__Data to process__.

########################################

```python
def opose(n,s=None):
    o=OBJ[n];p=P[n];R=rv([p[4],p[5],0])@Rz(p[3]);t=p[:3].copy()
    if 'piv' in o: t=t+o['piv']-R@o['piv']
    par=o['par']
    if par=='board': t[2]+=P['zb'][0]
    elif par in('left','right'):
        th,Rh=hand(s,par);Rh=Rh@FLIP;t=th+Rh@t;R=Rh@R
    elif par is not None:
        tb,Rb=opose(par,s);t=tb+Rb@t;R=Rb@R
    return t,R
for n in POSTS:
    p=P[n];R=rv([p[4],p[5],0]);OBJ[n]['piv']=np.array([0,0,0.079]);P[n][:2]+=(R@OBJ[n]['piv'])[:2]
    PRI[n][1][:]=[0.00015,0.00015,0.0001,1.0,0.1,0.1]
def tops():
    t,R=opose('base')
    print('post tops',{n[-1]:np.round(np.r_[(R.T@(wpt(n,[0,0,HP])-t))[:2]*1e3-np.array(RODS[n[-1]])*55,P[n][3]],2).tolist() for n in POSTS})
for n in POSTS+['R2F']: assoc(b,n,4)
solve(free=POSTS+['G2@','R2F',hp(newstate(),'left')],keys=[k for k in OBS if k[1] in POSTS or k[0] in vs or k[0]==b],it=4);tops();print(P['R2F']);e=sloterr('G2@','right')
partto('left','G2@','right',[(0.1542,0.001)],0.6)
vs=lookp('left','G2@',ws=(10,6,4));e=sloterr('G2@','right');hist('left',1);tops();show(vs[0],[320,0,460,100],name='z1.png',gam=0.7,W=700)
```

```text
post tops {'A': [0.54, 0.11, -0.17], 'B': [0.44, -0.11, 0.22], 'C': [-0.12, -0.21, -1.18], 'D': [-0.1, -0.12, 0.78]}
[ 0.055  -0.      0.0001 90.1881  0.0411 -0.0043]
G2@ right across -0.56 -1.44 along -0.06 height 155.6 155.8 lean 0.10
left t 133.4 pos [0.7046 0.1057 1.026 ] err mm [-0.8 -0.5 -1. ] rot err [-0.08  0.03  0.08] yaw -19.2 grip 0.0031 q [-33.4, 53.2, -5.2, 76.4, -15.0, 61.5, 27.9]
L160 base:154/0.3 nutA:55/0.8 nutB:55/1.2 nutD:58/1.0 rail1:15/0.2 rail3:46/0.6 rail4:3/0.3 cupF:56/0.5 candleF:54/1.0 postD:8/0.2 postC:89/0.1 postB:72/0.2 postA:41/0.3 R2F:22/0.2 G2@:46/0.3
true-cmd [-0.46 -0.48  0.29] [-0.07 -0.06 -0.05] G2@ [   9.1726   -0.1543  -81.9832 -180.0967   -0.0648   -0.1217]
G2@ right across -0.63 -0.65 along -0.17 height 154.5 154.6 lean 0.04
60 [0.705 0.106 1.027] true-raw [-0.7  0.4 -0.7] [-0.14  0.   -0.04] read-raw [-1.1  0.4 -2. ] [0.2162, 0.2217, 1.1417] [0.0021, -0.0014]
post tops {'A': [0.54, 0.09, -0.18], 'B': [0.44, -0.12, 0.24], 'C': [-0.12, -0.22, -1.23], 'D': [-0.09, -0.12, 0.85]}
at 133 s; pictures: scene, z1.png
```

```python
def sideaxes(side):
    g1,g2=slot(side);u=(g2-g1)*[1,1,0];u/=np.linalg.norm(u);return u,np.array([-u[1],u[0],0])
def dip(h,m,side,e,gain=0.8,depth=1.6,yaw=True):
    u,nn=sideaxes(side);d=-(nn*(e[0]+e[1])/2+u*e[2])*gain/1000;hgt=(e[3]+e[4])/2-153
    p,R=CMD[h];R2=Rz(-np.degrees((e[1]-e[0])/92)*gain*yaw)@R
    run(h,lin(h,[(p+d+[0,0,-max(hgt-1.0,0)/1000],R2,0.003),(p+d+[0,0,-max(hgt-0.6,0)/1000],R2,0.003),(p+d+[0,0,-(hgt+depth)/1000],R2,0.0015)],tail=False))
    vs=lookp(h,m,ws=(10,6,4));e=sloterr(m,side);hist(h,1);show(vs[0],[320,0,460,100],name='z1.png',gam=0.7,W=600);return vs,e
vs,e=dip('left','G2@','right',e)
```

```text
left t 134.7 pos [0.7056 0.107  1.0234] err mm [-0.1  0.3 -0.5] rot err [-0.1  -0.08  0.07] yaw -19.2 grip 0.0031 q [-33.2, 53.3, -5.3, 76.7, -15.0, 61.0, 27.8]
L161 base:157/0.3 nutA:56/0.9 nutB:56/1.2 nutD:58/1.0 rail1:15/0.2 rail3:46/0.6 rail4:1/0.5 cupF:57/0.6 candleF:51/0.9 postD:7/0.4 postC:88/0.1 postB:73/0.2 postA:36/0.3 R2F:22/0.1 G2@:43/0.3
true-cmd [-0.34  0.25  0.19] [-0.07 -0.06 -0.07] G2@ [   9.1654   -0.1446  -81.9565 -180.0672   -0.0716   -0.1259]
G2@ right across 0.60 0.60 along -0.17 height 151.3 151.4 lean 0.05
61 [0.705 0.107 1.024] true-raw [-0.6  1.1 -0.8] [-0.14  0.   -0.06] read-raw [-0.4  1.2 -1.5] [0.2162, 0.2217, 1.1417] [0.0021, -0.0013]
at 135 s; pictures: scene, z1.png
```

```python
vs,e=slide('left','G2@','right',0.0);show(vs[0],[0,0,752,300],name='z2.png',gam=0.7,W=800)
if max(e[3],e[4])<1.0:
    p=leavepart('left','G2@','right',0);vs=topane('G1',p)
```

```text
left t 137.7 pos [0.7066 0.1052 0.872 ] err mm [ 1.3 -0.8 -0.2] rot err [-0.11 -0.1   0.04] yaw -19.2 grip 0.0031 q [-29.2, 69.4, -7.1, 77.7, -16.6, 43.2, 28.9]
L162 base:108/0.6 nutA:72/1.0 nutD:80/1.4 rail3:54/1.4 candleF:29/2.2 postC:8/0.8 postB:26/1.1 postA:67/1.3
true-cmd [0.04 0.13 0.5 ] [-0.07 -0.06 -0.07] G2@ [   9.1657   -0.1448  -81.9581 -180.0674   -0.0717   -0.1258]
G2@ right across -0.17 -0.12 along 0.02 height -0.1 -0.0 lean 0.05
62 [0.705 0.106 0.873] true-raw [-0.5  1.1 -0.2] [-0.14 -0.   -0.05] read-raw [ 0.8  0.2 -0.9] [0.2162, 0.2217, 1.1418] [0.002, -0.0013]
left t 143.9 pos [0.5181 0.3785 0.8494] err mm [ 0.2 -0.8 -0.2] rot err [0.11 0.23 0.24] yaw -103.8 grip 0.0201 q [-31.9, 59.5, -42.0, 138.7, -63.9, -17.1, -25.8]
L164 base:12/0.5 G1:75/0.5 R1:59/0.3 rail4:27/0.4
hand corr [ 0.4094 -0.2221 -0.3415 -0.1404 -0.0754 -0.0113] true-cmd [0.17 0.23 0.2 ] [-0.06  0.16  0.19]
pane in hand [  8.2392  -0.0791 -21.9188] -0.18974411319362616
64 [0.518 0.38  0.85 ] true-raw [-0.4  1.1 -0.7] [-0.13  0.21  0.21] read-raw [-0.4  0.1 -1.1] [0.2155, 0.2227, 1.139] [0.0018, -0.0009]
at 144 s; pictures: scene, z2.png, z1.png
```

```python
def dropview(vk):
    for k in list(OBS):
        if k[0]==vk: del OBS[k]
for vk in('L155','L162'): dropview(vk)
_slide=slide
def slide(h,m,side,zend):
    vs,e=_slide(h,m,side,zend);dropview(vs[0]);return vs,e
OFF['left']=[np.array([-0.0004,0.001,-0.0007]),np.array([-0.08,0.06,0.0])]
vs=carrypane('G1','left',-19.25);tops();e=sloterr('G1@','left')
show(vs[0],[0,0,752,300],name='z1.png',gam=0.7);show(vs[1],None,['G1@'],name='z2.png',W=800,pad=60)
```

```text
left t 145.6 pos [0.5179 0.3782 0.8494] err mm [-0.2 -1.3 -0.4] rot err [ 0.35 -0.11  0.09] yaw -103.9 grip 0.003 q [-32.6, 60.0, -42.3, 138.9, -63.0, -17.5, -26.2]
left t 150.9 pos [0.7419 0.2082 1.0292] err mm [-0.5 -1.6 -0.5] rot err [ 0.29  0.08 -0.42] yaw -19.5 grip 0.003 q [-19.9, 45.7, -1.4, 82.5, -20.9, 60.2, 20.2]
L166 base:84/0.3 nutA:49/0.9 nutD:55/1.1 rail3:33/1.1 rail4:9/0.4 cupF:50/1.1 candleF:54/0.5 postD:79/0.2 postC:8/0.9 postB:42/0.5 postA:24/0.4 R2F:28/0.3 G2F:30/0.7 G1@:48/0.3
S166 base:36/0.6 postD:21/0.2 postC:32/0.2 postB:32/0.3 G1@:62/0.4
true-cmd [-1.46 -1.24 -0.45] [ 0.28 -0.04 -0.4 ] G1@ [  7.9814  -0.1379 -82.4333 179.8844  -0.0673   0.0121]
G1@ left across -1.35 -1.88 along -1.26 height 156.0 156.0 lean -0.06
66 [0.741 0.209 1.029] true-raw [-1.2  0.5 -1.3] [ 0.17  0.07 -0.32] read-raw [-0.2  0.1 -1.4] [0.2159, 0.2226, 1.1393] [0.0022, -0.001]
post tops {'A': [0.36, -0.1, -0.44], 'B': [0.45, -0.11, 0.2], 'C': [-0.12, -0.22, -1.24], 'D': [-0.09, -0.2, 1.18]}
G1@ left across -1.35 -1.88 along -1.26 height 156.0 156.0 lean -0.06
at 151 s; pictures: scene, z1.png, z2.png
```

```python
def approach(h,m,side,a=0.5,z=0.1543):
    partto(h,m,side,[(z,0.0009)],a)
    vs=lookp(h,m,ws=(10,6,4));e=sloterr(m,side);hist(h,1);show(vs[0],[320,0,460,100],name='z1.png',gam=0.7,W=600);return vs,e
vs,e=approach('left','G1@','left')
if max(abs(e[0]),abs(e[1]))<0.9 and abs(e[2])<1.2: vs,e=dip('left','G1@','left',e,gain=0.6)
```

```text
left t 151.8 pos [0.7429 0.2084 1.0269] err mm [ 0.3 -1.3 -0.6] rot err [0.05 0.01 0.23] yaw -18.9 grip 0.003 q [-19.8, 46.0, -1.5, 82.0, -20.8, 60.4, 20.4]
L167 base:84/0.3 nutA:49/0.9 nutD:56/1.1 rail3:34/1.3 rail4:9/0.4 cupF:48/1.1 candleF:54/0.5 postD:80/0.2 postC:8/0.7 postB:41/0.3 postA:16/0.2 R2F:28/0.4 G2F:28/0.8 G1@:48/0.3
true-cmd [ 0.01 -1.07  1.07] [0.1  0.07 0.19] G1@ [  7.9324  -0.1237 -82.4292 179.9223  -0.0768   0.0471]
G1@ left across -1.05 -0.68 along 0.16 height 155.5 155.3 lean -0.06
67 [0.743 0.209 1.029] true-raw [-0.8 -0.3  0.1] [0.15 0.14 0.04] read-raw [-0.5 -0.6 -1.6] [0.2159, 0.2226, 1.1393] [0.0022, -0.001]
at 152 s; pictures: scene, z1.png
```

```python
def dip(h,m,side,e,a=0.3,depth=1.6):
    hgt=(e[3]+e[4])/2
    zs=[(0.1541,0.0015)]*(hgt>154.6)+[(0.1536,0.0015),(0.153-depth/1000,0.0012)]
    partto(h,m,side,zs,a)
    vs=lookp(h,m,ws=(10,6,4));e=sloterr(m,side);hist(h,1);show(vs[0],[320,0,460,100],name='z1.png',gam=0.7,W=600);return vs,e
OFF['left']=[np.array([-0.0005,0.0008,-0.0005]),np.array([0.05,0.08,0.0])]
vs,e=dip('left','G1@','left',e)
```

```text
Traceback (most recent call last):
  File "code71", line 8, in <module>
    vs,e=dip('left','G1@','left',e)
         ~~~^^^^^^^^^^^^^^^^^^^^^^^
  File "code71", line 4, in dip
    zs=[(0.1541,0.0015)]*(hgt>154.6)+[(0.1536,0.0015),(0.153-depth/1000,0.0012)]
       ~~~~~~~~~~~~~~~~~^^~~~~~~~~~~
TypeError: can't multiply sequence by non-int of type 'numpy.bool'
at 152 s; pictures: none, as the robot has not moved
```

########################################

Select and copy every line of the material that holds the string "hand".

        th,Rh=hand(s,par);Rh=Rh@FLIP;t=th+Rh@t;R=Rh@R
hand corr [ 0.4094 -0.2221 -0.3415 -0.1404 -0.0754 -0.0113] true-cmd [0.17 0.23 0.2 ] [-0.06  0.16  0.19]
pane in hand [  8.2392  -0.0791 -21.9188] -0.18974411319362616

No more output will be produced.